The importance of biodiversity was highlighted at the November 2022 Conference of Parties meeting (COP27), referring to the 27th United Nations’ climate change conference, with this statement: “For many years the climate crisis and the biodiversity crisis have been treated as separate issues, but the reality … is that there is no viable route to limiting global warming to 1.5°C without urgently protecting and restoring nature.”
In December 2022, the 15th U.N. Biodiversity Conference was held in Montreal. Significantly, nations adopted 23 targets to hit by 2030. These included protecting 30% of Earth’s land and waters; cutting global food waste in half; restoring or beginning to restore at least 30% of degraded lands and waters; and phasing out harmful subsidies that impair biodiversity.
From a financial perspective, the World Economic Forum’s 2020 Nature Economy Report highlighted that “roughly $44 trillion in value creation is moderately or highly dependent on nature and its services. Environmental crises are all connected through the ecosystem of supply and demand which means if we don’t reform how we approach biodiversity, the interconnected system that forms life as we know it, these issues will inevitably hit where it hurts most—economically.”
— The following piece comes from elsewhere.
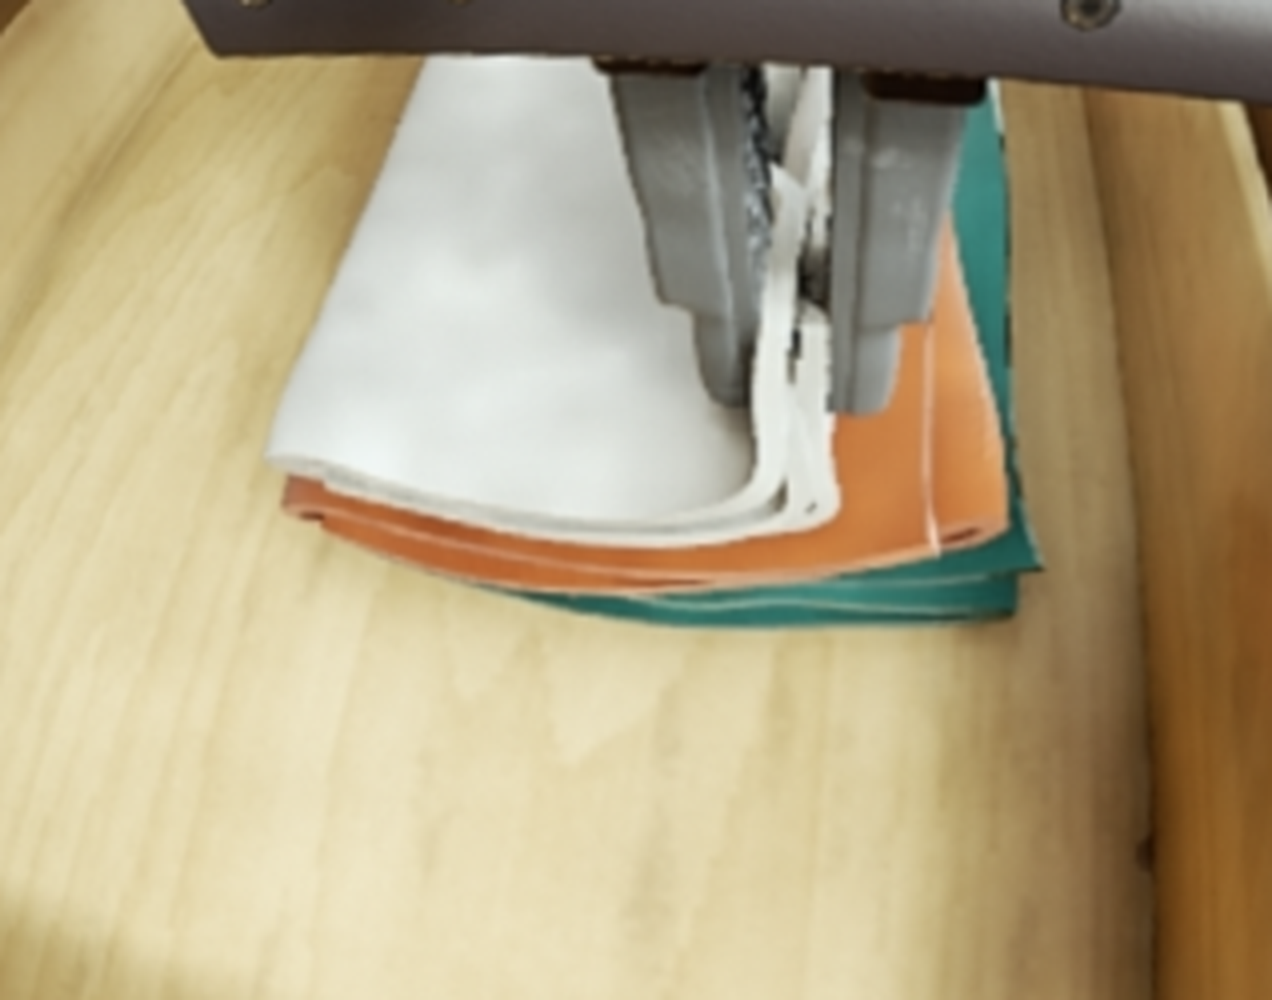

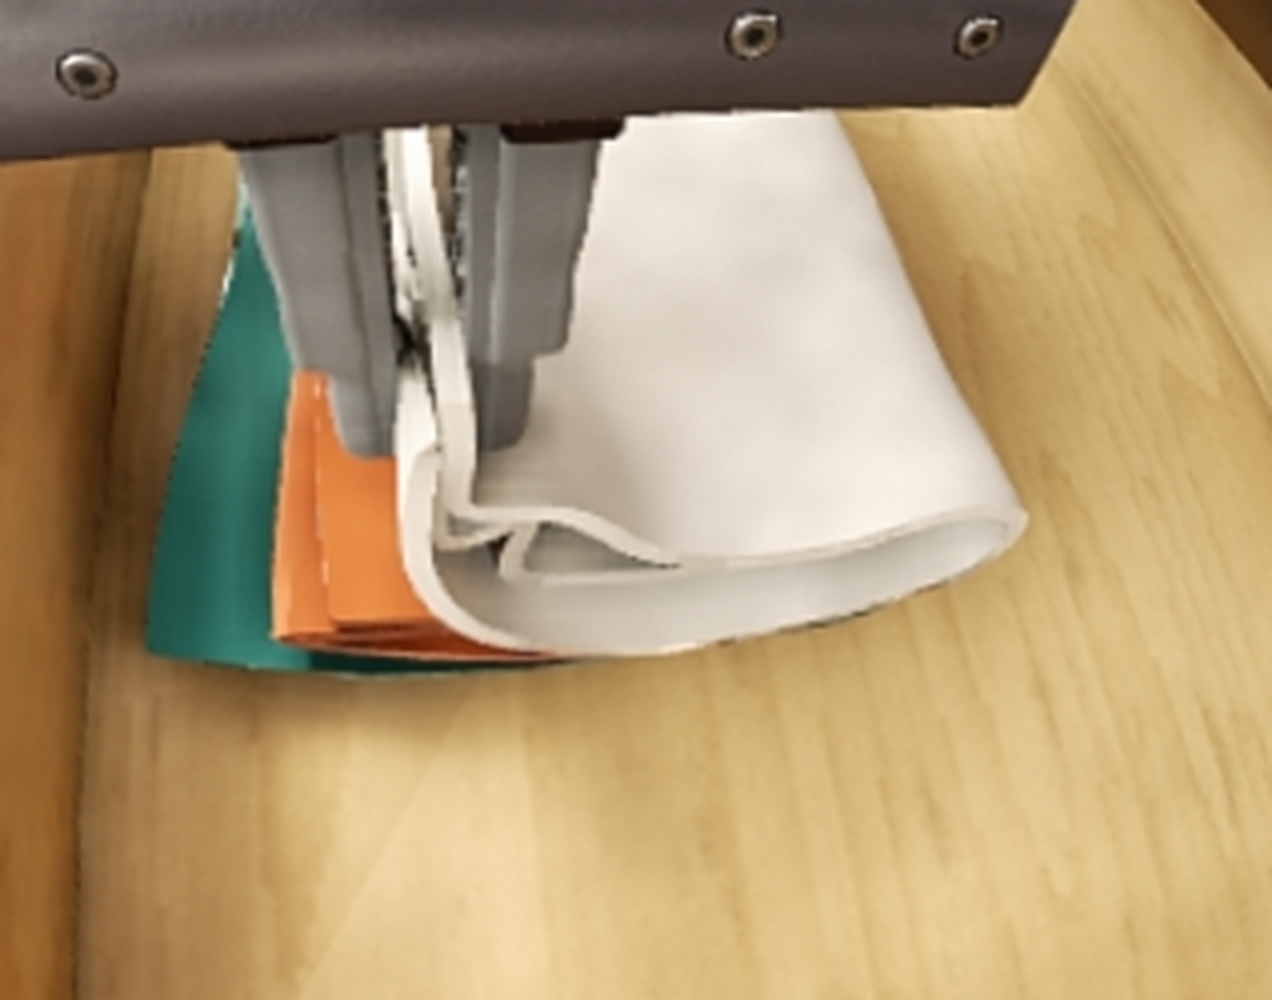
Biodiversity Investing Options
Biodiversity investing objectives could be financially motivated or values-based, or both. Biodiversity investments include companies that support the sustainable use of natural resources and ecosystem services or technologies, or products or services that reduce biodiversity threats or restore natural habitats. These may include “nature-positive” investments such as green roofs, clean water, hazardous waste management, carbon capture, eco-friendly products, environmental remediation, or sustainable/regenerative agriculture.
Currently, the options available in the U.S. for investors interested in thematic biodiversity investing are limited, but they are growing in both private and public markets, and we expect that trend to continue. More generally, biodiversity is a theme that is gaining traction in many broader impact-oriented strategies across public equity, fixed income, and private equity.